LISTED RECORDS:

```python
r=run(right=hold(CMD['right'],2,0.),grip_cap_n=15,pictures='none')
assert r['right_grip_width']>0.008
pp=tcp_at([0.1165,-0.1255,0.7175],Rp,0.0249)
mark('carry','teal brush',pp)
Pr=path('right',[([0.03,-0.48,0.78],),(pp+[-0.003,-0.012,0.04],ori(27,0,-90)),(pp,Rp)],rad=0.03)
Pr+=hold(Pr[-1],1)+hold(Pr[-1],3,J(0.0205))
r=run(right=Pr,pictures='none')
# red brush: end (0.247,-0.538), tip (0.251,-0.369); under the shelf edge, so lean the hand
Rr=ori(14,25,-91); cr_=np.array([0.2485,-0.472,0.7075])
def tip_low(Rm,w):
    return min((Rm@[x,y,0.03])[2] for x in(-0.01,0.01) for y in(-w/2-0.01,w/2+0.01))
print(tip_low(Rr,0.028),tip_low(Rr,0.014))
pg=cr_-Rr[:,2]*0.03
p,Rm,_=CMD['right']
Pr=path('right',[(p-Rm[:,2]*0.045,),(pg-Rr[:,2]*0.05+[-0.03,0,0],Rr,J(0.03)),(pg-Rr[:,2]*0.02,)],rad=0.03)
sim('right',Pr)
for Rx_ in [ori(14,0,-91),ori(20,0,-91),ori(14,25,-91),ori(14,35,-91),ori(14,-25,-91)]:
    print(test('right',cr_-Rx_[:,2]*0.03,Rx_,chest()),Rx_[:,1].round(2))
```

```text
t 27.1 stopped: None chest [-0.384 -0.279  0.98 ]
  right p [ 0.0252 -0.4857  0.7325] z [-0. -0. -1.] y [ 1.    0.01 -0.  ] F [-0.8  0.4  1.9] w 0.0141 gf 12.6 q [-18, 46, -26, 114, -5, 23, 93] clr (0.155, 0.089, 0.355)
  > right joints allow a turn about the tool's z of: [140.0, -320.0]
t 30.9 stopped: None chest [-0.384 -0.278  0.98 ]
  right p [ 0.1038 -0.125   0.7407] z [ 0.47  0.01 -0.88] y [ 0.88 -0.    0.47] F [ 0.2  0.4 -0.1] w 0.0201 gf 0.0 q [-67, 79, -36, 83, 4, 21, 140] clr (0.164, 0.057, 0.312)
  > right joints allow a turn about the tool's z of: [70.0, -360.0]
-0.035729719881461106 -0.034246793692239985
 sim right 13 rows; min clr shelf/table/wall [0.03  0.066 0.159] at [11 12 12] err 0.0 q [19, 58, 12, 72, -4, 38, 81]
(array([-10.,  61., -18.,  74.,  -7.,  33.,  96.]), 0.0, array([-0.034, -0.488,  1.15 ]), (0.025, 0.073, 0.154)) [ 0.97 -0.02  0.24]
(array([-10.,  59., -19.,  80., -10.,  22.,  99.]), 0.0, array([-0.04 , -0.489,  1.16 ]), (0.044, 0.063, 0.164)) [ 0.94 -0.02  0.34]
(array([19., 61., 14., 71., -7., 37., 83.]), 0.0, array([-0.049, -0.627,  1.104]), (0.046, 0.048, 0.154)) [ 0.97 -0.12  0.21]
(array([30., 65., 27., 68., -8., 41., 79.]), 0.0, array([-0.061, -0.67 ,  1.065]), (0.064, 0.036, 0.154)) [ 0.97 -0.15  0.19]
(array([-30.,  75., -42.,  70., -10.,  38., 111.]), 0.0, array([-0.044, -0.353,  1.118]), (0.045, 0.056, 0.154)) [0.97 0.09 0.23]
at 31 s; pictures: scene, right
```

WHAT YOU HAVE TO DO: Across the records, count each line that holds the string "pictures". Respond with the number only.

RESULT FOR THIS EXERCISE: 3